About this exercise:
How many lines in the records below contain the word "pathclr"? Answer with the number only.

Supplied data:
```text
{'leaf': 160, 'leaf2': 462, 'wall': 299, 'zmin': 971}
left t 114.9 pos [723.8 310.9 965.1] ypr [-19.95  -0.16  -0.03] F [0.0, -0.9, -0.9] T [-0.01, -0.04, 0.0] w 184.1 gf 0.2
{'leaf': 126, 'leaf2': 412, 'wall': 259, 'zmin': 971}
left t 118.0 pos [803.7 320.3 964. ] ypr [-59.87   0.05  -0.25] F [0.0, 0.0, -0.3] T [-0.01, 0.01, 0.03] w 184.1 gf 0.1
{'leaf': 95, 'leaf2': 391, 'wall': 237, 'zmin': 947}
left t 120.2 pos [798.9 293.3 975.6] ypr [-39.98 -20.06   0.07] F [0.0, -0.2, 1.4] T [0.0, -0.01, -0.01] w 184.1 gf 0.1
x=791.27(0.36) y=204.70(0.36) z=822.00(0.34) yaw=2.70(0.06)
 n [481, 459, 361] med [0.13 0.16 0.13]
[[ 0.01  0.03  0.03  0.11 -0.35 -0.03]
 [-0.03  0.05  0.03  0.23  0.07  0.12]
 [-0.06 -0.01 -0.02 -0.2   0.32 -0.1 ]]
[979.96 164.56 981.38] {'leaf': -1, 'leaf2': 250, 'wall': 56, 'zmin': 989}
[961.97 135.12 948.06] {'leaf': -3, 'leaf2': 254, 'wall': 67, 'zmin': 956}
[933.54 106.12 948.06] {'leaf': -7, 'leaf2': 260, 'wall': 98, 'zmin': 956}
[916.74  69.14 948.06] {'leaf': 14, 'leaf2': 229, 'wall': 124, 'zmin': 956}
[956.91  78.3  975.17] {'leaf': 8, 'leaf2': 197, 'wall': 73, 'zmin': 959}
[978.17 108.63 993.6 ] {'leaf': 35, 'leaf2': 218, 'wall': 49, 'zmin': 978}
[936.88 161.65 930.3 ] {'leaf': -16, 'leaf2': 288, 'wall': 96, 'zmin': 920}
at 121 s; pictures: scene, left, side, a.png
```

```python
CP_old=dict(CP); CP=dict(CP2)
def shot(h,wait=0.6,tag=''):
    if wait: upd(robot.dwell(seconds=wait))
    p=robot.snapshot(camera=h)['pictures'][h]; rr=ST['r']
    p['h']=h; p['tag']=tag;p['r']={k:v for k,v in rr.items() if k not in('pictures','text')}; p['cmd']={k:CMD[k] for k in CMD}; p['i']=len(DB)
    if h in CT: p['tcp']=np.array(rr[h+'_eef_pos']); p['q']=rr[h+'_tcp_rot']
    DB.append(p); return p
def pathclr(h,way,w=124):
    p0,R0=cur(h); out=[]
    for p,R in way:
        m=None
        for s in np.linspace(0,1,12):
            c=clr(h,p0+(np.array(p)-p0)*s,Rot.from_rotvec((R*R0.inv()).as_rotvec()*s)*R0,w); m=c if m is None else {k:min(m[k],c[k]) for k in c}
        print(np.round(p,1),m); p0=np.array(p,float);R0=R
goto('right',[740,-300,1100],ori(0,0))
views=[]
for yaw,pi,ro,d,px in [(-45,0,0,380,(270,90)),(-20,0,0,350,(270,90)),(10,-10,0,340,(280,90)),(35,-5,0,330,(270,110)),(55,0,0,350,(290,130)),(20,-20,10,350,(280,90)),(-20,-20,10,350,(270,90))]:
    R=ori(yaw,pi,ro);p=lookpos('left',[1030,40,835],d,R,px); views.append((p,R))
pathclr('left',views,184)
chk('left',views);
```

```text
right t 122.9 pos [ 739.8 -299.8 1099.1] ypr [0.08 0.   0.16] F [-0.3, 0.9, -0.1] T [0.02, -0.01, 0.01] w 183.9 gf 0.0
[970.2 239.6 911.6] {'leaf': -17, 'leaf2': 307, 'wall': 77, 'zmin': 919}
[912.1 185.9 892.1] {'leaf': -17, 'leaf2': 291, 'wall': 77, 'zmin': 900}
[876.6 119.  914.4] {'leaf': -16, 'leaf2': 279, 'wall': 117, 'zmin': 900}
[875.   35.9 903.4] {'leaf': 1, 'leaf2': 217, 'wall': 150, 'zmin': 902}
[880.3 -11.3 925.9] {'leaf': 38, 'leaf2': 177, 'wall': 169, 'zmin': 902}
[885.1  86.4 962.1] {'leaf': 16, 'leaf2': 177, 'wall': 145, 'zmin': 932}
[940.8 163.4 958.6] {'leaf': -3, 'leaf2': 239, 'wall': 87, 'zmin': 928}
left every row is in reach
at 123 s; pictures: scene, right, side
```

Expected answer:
2